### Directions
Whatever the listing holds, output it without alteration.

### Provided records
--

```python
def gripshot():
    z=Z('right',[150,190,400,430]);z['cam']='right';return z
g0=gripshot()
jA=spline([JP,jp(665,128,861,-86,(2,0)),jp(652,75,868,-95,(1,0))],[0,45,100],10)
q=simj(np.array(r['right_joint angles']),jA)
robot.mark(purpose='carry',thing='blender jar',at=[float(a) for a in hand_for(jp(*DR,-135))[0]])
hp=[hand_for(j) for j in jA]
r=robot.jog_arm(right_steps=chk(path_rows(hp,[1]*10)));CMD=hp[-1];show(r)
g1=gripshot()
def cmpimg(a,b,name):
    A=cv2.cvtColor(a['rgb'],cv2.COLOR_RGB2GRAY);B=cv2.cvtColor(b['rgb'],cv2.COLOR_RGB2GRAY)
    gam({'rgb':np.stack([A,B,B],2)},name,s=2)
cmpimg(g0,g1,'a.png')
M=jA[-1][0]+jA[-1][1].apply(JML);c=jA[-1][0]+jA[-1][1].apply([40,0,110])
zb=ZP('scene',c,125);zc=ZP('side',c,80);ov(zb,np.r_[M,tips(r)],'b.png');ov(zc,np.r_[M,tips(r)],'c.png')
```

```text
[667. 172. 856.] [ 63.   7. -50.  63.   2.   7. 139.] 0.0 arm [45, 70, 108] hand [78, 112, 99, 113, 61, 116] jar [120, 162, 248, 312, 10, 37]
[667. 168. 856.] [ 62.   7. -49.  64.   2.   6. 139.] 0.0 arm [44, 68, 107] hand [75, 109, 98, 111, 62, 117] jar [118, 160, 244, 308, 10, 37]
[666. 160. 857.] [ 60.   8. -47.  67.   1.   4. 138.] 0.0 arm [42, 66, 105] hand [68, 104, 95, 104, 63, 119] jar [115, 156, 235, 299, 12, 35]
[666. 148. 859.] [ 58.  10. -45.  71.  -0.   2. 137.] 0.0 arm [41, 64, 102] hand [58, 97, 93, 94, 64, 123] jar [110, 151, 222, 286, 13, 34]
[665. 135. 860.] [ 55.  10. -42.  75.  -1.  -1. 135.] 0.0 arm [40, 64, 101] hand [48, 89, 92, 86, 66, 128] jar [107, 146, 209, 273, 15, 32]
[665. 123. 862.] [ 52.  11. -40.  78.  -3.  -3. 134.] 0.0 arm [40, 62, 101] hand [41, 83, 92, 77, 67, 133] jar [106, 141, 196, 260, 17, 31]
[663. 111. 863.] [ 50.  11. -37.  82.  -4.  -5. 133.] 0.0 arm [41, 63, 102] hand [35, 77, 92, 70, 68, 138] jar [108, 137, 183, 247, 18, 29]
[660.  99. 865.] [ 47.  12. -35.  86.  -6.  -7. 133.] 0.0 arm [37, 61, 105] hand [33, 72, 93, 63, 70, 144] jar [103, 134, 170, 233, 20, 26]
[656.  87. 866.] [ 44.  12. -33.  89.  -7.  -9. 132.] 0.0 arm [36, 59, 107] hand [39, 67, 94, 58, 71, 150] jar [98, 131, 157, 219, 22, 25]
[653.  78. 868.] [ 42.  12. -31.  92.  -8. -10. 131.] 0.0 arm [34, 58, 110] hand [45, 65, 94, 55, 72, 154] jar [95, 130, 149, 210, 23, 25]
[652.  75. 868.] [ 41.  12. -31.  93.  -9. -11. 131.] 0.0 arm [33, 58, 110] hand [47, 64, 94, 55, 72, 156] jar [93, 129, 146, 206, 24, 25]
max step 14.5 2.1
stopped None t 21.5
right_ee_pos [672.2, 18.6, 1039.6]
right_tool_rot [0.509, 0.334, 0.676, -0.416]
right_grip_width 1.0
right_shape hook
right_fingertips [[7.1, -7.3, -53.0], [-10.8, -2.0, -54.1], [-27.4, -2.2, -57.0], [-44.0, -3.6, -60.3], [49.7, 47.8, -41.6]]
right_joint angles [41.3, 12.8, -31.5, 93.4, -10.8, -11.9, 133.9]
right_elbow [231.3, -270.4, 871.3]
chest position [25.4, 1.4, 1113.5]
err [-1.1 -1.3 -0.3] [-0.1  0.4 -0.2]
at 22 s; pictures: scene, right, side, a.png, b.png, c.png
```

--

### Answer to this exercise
```python
def gripshot():
    z=Z('right',[150,190,400,430]);z['cam']='right';return z
g0=gripshot()
jA=spline([JP,jp(665,128,861,-86,(2,0)),jp(652,75,868,-95,(1,0))],[0,45,100],10)
q=simj(np.array(r['right_joint angles']),jA)
robot.mark(purpose='carry',thing='blender jar',at=[float(a) for a in hand_for(jp(*DR,-135))[0]])
hp=[hand_for(j) for j in jA]
r=robot.jog_arm(right_steps=chk(path_rows(hp,[1]*10)));CMD=hp[-1];show(r)
g1=gripshot()
def cmpimg(a,b,name):
    A=cv2.cvtColor(a['rgb'],cv2.COLOR_RGB2GRAY);B=cv2.cvtColor(b['rgb'],cv2.COLOR_RGB2GRAY)
    gam({'rgb':np.stack([A,B,B],2)},name,s=2)
cmpimg(g0,g1,'a.png')
M=jA[-1][0]+jA[-1][1].apply(JML);c=jA[-1][0]+jA[-1][1].apply([40,0,110])
zb=ZP('scene',c,125);zc=ZP('side',c,80);ov(zb,np.r_[M,tips(r)],'b.png');ov(zc,np.r_[M,tips(r)],'c.png')
```

```text
[667. 172. 856.] [ 63.   7. -50.  63.   2.   7. 139.] 0.0 arm [45, 70, 108] hand [78, 112, 99, 113, 61, 116] jar [120, 162, 248, 312, 10, 37]
[667. 168. 856.] [ 62.   7. -49.  64.   2.   6. 139.] 0.0 arm [44, 68, 107] hand [75, 109, 98, 111, 62, 117] jar [118, 160, 244, 308, 10, 37]
[666. 160. 857.] [ 60.   8. -47.  67.   1.   4. 138.] 0.0 arm [42, 66, 105] hand [68, 104, 95, 104, 63, 119] jar [115, 156, 235, 299, 12, 35]
[666. 148. 859.] [ 58.  10. -45.  71.  -0.   2. 137.] 0.0 arm [41, 64, 102] hand [58, 97, 93, 94, 64, 123] jar [110, 151, 222, 286, 13, 34]
[665. 135. 860.] [ 55.  10. -42.  75.  -1.  -1. 135.] 0.0 arm [40, 64, 101] hand [48, 89, 92, 86, 66, 128] jar [107, 146, 209, 273, 15, 32]
[665. 123. 862.] [ 52.  11. -40.  78.  -3.  -3. 134.] 0.0 arm [40, 62, 101] hand [41, 83, 92, 77, 67, 133] jar [106, 141, 196, 260, 17, 31]
[663. 111. 863.] [ 50.  11. -37.  82.  -4.  -5. 133.] 0.0 arm [41, 63, 102] hand [35, 77, 92, 70, 68, 138] jar [108, 137, 183, 247, 18, 29]
[660.  99. 865.] [ 47.  12. -35.  86.  -6.  -7. 133.] 0.0 arm [37, 61, 105] hand [33, 72, 93, 63, 70, 144] jar [103, 134, 170, 233, 20, 26]
[656.  87. 866.] [ 44.  12. -33.  89.  -7.  -9. 132.] 0.0 arm [36, 59, 107] hand [39, 67, 94, 58, 71, 150] jar [98, 131, 157, 219, 22, 25]
[653.  78. 868.] [ 42.  12. -31.  92.  -8. -10. 131.] 0.0 arm [34, 58, 110] hand [45, 65, 94, 55, 72, 154] jar [95, 130, 149, 210, 23, 25]
[652.  75. 868.] [ 41.  12. -31.  93.  -9. -11. 131.] 0.0 arm [33, 58, 110] hand [47, 64, 94, 55, 72, 156] jar [93, 129, 146, 206, 24, 25]
max step 14.5 2.1
stopped None t 21.5
right_ee_pos [672.2, 18.6, 1039.6]
right_tool_rot [0.509, 0.334, 0.676, -0.416]
right_grip_width 1.0
right_shape hook
right_fingertips [[7.1, -7.3, -53.0], [-10.8, -2.0, -54.1], [-27.4, -2.2, -57.0], [-44.0, -3.6, -60.3], [49.7, 47.8, -41.6]]
right_joint angles [41.3, 12.8, -31.5, 93.4, -10.8, -11.9, 133.9]
right_elbow [231.3, -270.4, 871.3]
chest position [25.4, 1.4, 1113.5]
err [-1.1 -1.3 -0.3] [-0.1  0.4 -0.2]
at 22 s; pictures: scene, right, side, a.png, b.png, c.png
```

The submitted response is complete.